Die Stadt repariert das Bauwerk ständig und steckt jährlich rund 100.000 Euro in den Unterhalt. Eine grundlegende Sanierung wäre aber nötig, um die Beringerbrücke zu erhalten. Die Stadtverwaltung möchte sie am liebsten abreißen, doch die Denkmalschützer sind dagegen. Das Landesamt für Denkmalpflege hält die Brücke aus dem Jahr 1907 für schützenswert.
Zunächst geht es laut Fraidel so weiter: Seine Abteilung wird den endgültigen Prüfbericht abwarten und dann überlegen, ob und mit welchem Aufwand die Beringerbrücke so repariert werden kann, dass Autos wieder fahren können.

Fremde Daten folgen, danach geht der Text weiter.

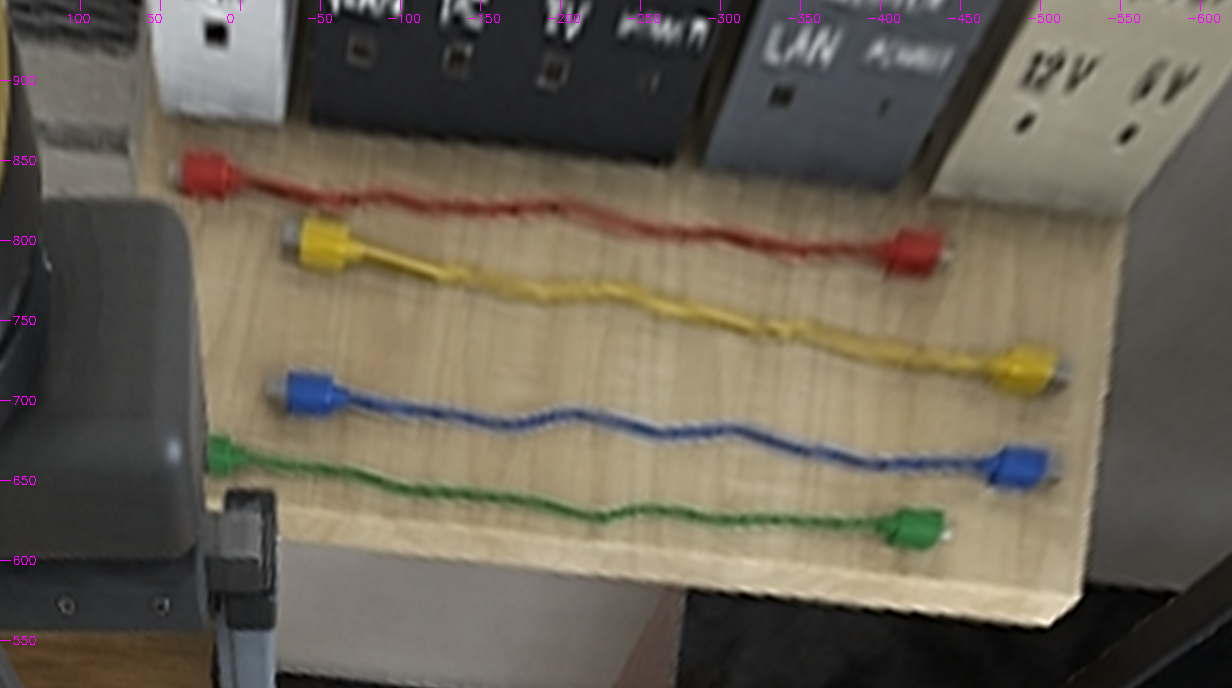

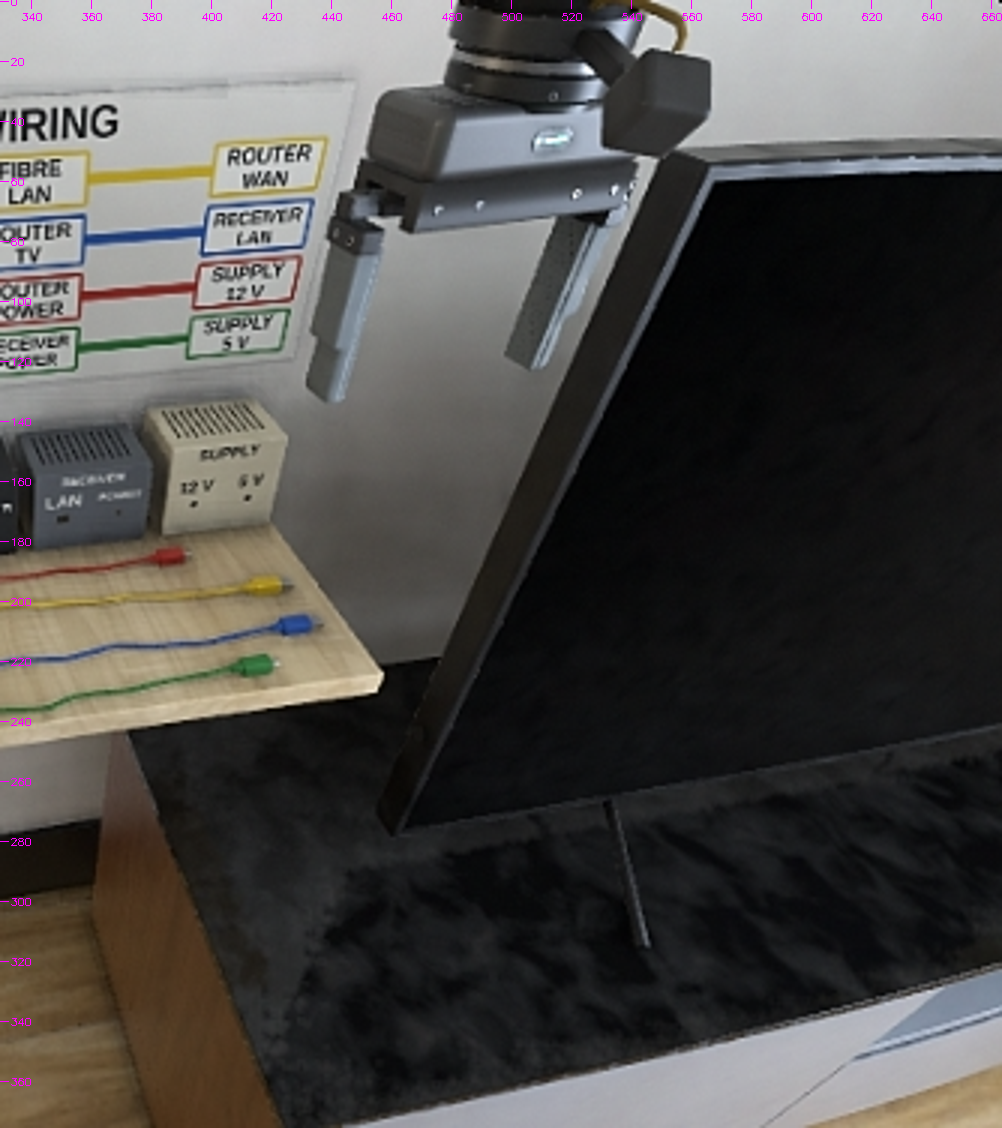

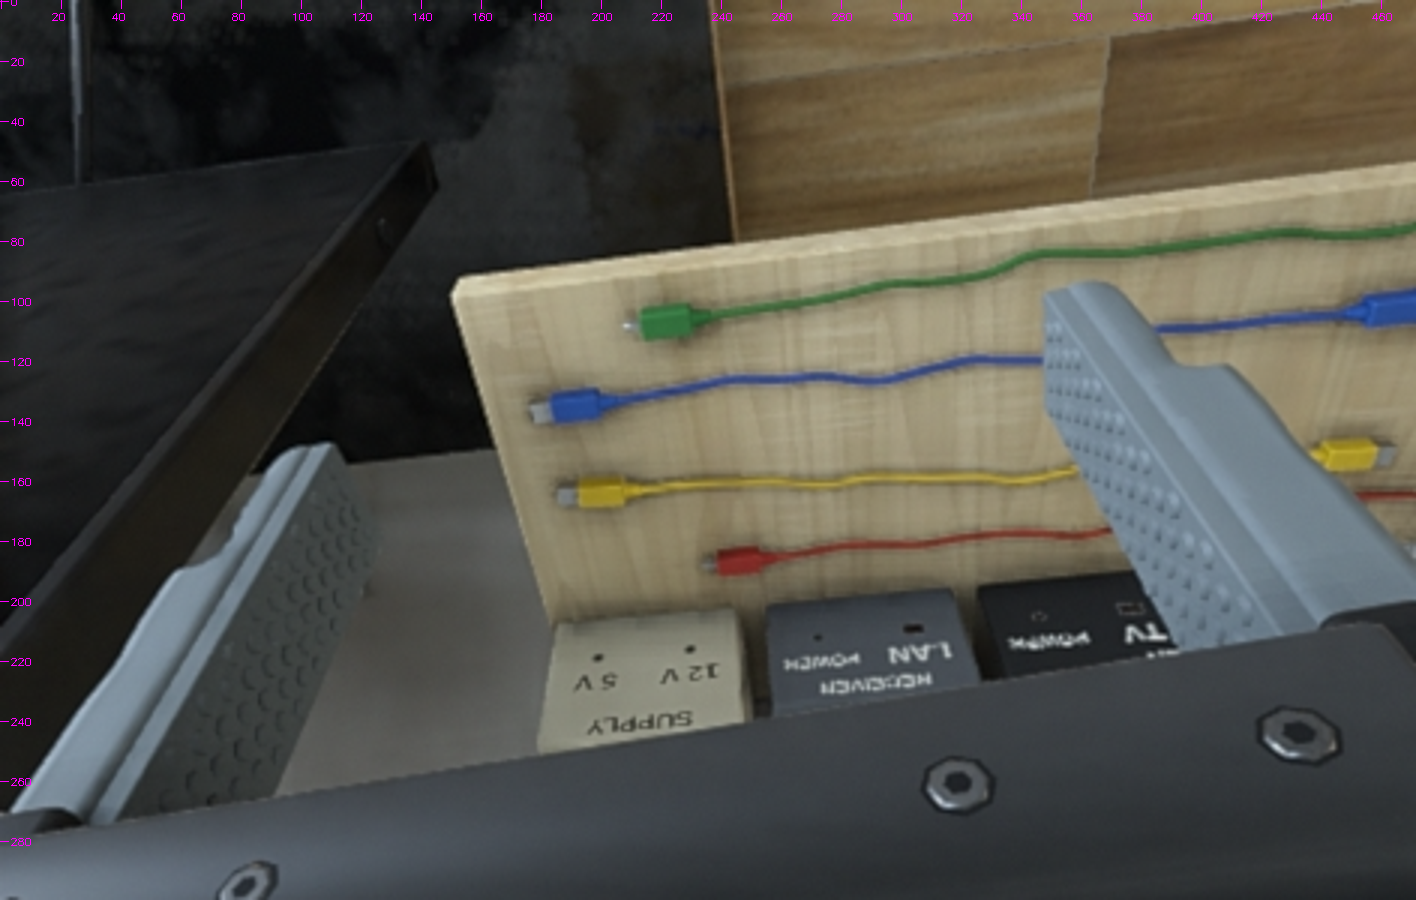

Was eine Sanierung kosten würde

Schätzung Die Stadtverwaltung hat im Oktober vergangenen Jahres die Sanierungsvarianten für die Beringerbrücke im Stadtentwicklungsausschuss vorgestellt. Demnach würde eine Komplettsanierung, die die Brücke für Fußgänger, Radler und Autofahrer erhält, nach einer ersten groben Schätzung rund 25 Millionen Euro kosten. Die Brücke hätte dann eine Lebensdauer von 30 Jahren. Ein vergleichbarer Brückenneubau würde rund 34 Millionen Euro kosten, aber 80 Jahre halten.